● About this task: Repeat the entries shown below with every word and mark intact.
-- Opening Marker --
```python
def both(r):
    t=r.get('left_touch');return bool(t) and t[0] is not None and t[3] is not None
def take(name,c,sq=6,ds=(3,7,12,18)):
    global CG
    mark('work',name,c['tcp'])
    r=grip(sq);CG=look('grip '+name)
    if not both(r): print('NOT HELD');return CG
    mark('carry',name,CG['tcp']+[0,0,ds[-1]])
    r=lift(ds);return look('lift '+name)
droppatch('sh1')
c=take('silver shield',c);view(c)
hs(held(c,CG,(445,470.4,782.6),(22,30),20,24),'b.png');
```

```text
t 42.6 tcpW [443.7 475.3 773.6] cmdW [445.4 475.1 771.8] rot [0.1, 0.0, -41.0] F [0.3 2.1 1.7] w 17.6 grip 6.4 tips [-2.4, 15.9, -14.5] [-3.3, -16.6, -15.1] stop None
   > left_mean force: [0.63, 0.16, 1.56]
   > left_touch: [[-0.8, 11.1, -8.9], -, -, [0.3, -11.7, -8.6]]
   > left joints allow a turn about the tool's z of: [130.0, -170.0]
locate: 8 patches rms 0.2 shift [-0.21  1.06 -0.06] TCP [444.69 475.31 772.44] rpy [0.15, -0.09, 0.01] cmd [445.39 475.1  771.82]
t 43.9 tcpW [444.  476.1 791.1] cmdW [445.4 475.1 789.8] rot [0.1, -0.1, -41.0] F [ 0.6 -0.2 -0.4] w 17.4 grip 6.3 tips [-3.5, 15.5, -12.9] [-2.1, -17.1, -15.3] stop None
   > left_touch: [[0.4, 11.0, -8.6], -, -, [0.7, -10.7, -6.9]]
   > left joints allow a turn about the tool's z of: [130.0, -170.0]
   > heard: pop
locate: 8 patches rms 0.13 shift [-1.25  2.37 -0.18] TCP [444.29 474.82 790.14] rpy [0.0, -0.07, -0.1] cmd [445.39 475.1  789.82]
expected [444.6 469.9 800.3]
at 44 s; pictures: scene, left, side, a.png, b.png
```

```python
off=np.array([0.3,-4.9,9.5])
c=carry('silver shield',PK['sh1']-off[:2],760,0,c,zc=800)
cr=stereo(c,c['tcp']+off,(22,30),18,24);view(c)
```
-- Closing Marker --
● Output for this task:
```python
def both(r):
    t=r.get('left_touch');return bool(t) and t[0] is not None and t[3] is not None
def take(name,c,sq=6,ds=(3,7,12,18)):
    global CG
    mark('work',name,c['tcp'])
    r=grip(sq);CG=look('grip '+name)
    if not both(r): print('NOT HELD');return CG
    mark('carry',name,CG['tcp']+[0,0,ds[-1]])
    r=lift(ds);return look('lift '+name)
droppatch('sh1')
c=take('silver shield',c);view(c)
hs(held(c,CG,(445,470.4,782.6),(22,30),20,24),'b.png');
```

```text
t 42.6 tcpW [443.7 475.3 773.6] cmdW [445.4 475.1 771.8] rot [0.1, 0.0, -41.0] F [0.3 2.1 1.7] w 17.6 grip 6.4 tips [-2.4, 15.9, -14.5] [-3.3, -16.6, -15.1] stop None
   > left_mean force: [0.63, 0.16, 1.56]
   > left_touch: [[-0.8, 11.1, -8.9], -, -, [0.3, -11.7, -8.6]]
   > left joints allow a turn about the tool's z of: [130.0, -170.0]
locate: 8 patches rms 0.2 shift [-0.21  1.06 -0.06] TCP [444.69 475.31 772.44] rpy [0.15, -0.09, 0.01] cmd [445.39 475.1  771.82]
t 43.9 tcpW [444.  476.1 791.1] cmdW [445.4 475.1 789.8] rot [0.1, -0.1, -41.0] F [ 0.6 -0.2 -0.4] w 17.4 grip 6.3 tips [-3.5, 15.5, -12.9] [-2.1, -17.1, -15.3] stop None
   > left_touch: [[0.4, 11.0, -8.6], -, -, [0.7, -10.7, -6.9]]
   > left joints allow a turn about the tool's z of: [130.0, -170.0]
   > heard: pop
locate: 8 patches rms 0.13 shift [-1.25  2.37 -0.18] TCP [444.29 474.82 790.14] rpy [0.0, -0.07, -0.1] cmd [445.39 475.1  789.82]
expected [444.6 469.9 800.3]
at 44 s; pictures: scene, left, side, a.png, b.png
```

```python
off=np.array([0.3,-4.9,9.5])
c=carry('silver shield',PK['sh1']-off[:2],760,0,c,zc=800)
cr=stereo(c,c['tcp']+off,(22,30),18,24);view(c)
```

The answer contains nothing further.